Hormati Pasangan Sesama Jenis, Maskapai Jepang Ini Hilangkan Ucapan '<i>Ladies and Gentlemen</i>' di Dalam Pesawat
Ilustrasi. (Foto: Japan Airlines)

Bagikan:

JAKARTA - Maskapai penerbangan asal Jepang, Japan Airlines (JAL) tidak akan memakai lagi kata ladies and gentlemen (bapak dan ibu) di dalam pesawat. JAL akan mengubahnya dengan kata-kata yang lebih netral.

Hal tersebut sudah dilakukan JAL sejak 1 Oktober lalu. Juru bicara Japan Airlines, Mark Morimoto mengatakan, pihaknya akan menggunakan kata yang lebih umum seperti "selamat pagi" atau "selamat malam" sebagai pengganti "ladies and gentlemen".

"Kami bercita-cita menjadi perusahaan yang selalu menciptakan suasana positif dan memperlakukan semua orang, termasuk pelanggan kami, dengan hormat," ujar juru bicara Japan Airlines, Mark Morimoto dikutip dari Japan Times, Sabtu 3 Oktober.

"Kami berkomitmen untuk tidak mendiskriminasi berdasarkan jenis kelamin, usia, kebangsaan, ras, etnis, agama, disabilitas, orientasi seksual, identitas gender, atau atribut pribadi lainnya," imbuhnya.

Beberapa maskapai penerbangan di seluruh dunia pun telah melakukan perubahan serupa dalam hal pengakuan kepada kaum lesbian, gay, bisexual, dan transgender (LGBT). Air Canada, dan maskapai penerbangan bertarif rendah Eropa, EasyJet juga menghilangkan kata "ladies and gentlemen".

Japan Airlines sendiri sudah mulai mengampanyekan dukungan untuk LGBT pada bulan Maret lalu. Mereka mengizinkan pramugari wanita memakai celana panjang dan melepaskan sepatu hak tinggi di tempat kerja, setelah ada desakan dari para feminis.

Jepang, sebenarnya adalah negara yang konservatif, di mana anggota parlemen menolak mengakui pernikahan sesama jenis bahkan ketika dukungan publik melonjak.

Meski demikian, ada sebuah survei yang dilakukan oleh raksasa periklanan Dentsu menunjukkan bahwa hampir 80 persen orang berusia 60 tahun ke bawah sekarang mendukung pernikahan gay. Dalam survei yang sama menemukan bahwa lebih dari separuh pria gay dan lesbian di Jepang khawatir untuk keluar rumah, di tengah tekanan untuk menyesuaikan diri dengan norma sosial yang kaku.

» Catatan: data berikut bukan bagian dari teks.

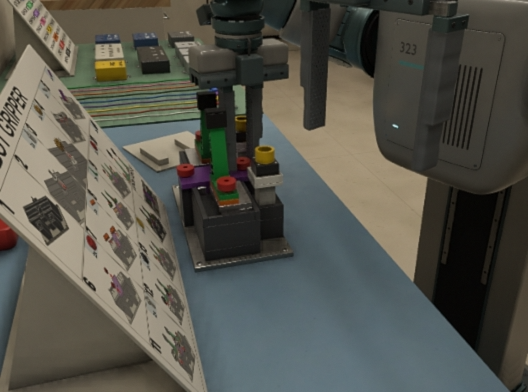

Kekhawatiran tersebut coba diminimalisir oleh beberapa pihak. Seperti pada bulan April lalu, ada sebuah badan amal Jepang yang meluncurkan program untuk menawarkan sertifikat kemitraan digital, di mana hal tersebut memungkinkan pasangan sesama jenis untuk memanfaatkan tunjangan karyawan yang sama dengan pasangan heteroseksual, seperti dukungan bisnis dari bank hingga perusahaan asuransi.

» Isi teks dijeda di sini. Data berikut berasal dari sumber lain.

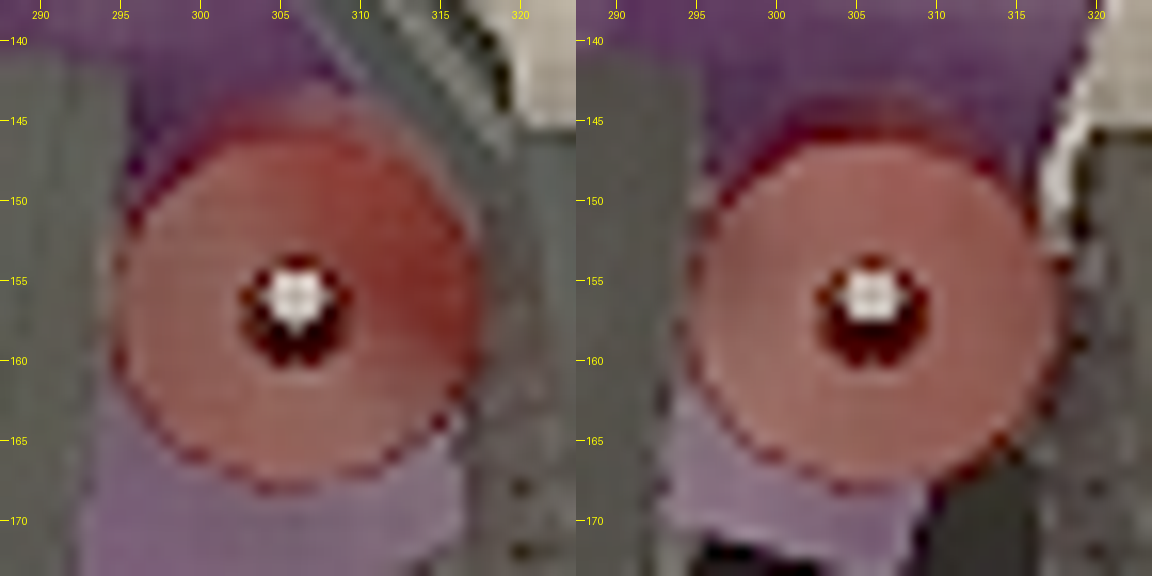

Salah satu perusahaan non-profit pendukung LGBT juga menyatakan, sekitar sepertga dari perusahaan Jepang memiliki langkah-langkah untuk mendukung pasangan sesama jenis. Namun tetap saja diskriminasi terus berlanjut dan prduk kemitraan untuk pasangan sesama jenis itu dinilai cacat hukum.